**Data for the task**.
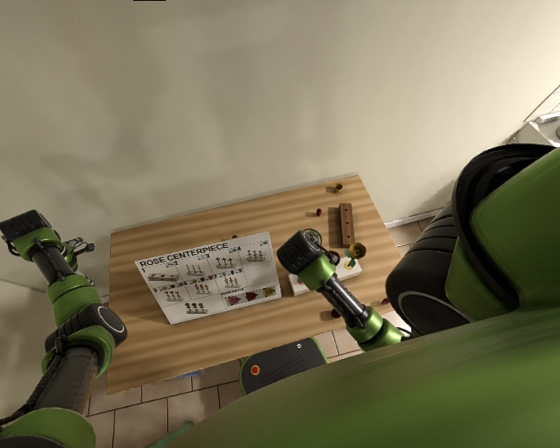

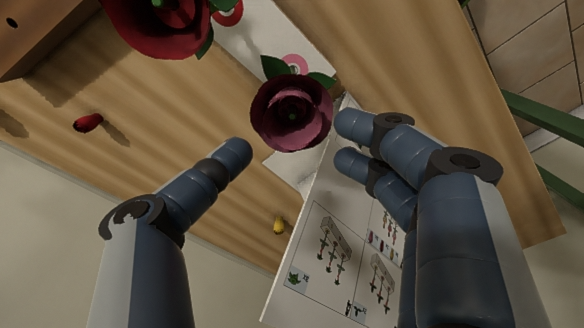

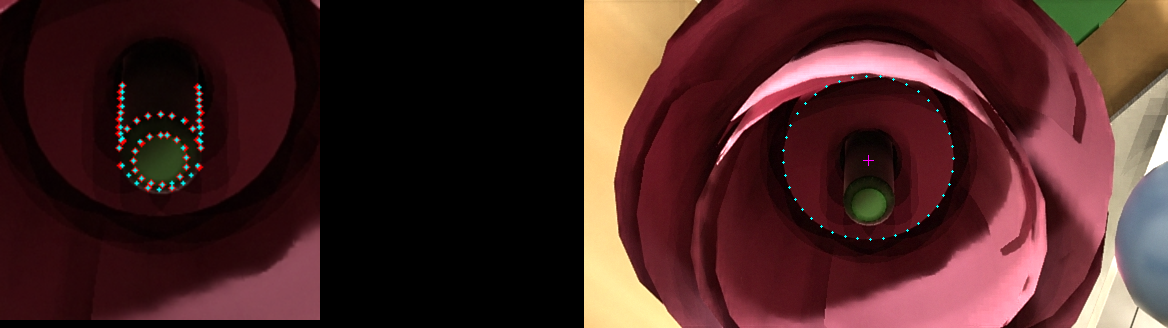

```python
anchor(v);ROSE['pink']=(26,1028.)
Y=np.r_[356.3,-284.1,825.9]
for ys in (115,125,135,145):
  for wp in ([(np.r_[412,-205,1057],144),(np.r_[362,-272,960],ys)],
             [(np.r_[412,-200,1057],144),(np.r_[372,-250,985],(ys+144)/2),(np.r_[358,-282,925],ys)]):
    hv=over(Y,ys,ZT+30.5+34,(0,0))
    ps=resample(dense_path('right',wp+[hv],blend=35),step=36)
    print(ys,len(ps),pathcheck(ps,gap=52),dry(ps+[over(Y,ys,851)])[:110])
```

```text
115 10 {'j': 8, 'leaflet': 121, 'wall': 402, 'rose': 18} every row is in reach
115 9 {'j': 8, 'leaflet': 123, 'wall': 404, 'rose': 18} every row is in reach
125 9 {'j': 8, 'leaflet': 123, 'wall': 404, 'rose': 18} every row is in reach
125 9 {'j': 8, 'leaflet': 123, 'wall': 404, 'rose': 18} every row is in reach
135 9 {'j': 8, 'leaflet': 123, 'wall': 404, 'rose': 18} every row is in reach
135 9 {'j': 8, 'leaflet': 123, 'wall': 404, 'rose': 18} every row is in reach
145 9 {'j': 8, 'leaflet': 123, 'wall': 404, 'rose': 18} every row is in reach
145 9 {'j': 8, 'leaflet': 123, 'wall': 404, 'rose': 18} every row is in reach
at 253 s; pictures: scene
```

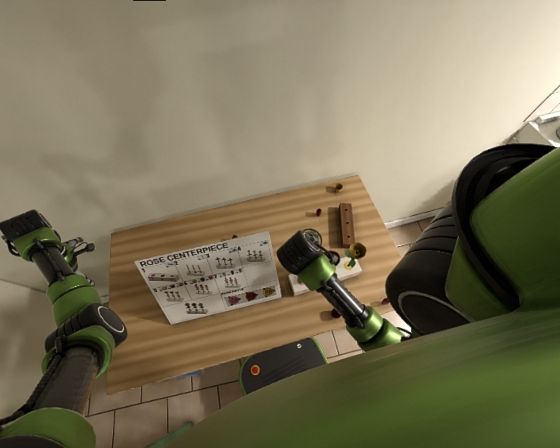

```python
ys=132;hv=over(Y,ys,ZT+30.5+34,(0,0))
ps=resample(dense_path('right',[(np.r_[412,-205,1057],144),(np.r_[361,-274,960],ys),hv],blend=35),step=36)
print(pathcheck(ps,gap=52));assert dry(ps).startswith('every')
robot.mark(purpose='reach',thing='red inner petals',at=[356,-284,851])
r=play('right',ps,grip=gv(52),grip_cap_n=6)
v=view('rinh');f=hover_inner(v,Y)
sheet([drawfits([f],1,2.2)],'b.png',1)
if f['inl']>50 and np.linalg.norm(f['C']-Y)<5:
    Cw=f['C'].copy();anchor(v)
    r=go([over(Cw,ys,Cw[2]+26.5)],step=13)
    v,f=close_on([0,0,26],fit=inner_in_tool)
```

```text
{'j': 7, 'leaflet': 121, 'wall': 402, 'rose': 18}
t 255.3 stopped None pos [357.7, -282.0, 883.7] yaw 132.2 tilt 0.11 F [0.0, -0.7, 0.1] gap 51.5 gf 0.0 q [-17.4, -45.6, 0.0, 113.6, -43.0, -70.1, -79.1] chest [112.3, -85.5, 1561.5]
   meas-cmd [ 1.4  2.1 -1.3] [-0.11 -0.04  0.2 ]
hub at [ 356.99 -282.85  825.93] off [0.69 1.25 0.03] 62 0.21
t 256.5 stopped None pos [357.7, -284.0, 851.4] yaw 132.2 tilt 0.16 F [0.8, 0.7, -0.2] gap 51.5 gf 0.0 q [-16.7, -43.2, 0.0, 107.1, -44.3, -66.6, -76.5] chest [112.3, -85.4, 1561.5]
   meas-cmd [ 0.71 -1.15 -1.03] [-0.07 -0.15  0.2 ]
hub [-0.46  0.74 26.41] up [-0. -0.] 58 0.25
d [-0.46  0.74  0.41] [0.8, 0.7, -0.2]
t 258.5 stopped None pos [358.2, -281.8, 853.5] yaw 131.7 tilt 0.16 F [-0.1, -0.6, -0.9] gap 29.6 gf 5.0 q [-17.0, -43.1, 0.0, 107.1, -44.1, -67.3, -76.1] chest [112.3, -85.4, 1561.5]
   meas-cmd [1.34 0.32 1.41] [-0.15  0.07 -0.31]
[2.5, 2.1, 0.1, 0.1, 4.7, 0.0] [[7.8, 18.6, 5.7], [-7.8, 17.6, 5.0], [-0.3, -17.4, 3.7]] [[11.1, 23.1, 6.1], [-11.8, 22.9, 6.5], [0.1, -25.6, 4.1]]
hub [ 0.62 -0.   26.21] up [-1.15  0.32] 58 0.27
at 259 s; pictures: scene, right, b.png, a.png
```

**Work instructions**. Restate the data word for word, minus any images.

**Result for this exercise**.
```python
anchor(v);ROSE['pink']=(26,1028.)
Y=np.r_[356.3,-284.1,825.9]
for ys in (115,125,135,145):
  for wp in ([(np.r_[412,-205,1057],144),(np.r_[362,-272,960],ys)],
             [(np.r_[412,-200,1057],144),(np.r_[372,-250,985],(ys+144)/2),(np.r_[358,-282,925],ys)]):
    hv=over(Y,ys,ZT+30.5+34,(0,0))
    ps=resample(dense_path('right',wp+[hv],blend=35),step=36)
    print(ys,len(ps),pathcheck(ps,gap=52),dry(ps+[over(Y,ys,851)])[:110])
```

```text
115 10 {'j': 8, 'leaflet': 121, 'wall': 402, 'rose': 18} every row is in reach
115 9 {'j': 8, 'leaflet': 123, 'wall': 404, 'rose': 18} every row is in reach
125 9 {'j': 8, 'leaflet': 123, 'wall': 404, 'rose': 18} every row is in reach
125 9 {'j': 8, 'leaflet': 123, 'wall': 404, 'rose': 18} every row is in reach
135 9 {'j': 8, 'leaflet': 123, 'wall': 404, 'rose': 18} every row is in reach
135 9 {'j': 8, 'leaflet': 123, 'wall': 404, 'rose': 18} every row is in reach
145 9 {'j': 8, 'leaflet': 123, 'wall': 404, 'rose': 18} every row is in reach
145 9 {'j': 8, 'leaflet': 123, 'wall': 404, 'rose': 18} every row is in reach
at 253 s; pictures: scene
```


```python
ys=132;hv=over(Y,ys,ZT+30.5+34,(0,0))
ps=resample(dense_path('right',[(np.r_[412,-205,1057],144),(np.r_[361,-274,960],ys),hv],blend=35),step=36)
print(pathcheck(ps,gap=52));assert dry(ps).startswith('every')
robot.mark(purpose='reach',thing='red inner petals',at=[356,-284,851])
r=play('right',ps,grip=gv(52),grip_cap_n=6)
v=view('rinh');f=hover_inner(v,Y)
sheet([drawfits([f],1,2.2)],'b.png',1)
if f['inl']>50 and np.linalg.norm(f['C']-Y)<5:
    Cw=f['C'].copy();anchor(v)
    r=go([over(Cw,ys,Cw[2]+26.5)],step=13)
    v,f=close_on([0,0,26],fit=inner_in_tool)
```

```text
{'j': 7, 'leaflet': 121, 'wall': 402, 'rose': 18}
t 255.3 stopped None pos [357.7, -282.0, 883.7] yaw 132.2 tilt 0.11 F [0.0, -0.7, 0.1] gap 51.5 gf 0.0 q [-17.4, -45.6, 0.0, 113.6, -43.0, -70.1, -79.1] chest [112.3, -85.5, 1561.5]
   meas-cmd [ 1.4  2.1 -1.3] [-0.11 -0.04  0.2 ]
hub at [ 356.99 -282.85  825.93] off [0.69 1.25 0.03] 62 0.21
t 256.5 stopped None pos [357.7, -284.0, 851.4] yaw 132.2 tilt 0.16 F [0.8, 0.7, -0.2] gap 51.5 gf 0.0 q [-16.7, -43.2, 0.0, 107.1, -44.3, -66.6, -76.5] chest [112.3, -85.4, 1561.5]
   meas-cmd [ 0.71 -1.15 -1.03] [-0.07 -0.15  0.2 ]
hub [-0.46  0.74 26.41] up [-0. -0.] 58 0.25
d [-0.46  0.74  0.41] [0.8, 0.7, -0.2]
t 258.5 stopped None pos [358.2, -281.8, 853.5] yaw 131.7 tilt 0.16 F [-0.1, -0.6, -0.9] gap 29.6 gf 5.0 q [-17.0, -43.1, 0.0, 107.1, -44.1, -67.3, -76.1] chest [112.3, -85.4, 1561.5]
   meas-cmd [1.34 0.32 1.41] [-0.15  0.07 -0.31]
[2.5, 2.1, 0.1, 0.1, 4.7, 0.0] [[7.8, 18.6, 5.7], [-7.8, 17.6, 5.0], [-0.3, -17.4, 3.7]] [[11.1, 23.1, 6.1], [-11.8, 22.9, 6.5], [0.1, -25.6, 4.1]]
hub [ 0.62 -0.   26.21] up [-1.15  0.32] 58 0.27
at 259 s; pictures: scene, right, b.png, a.png
```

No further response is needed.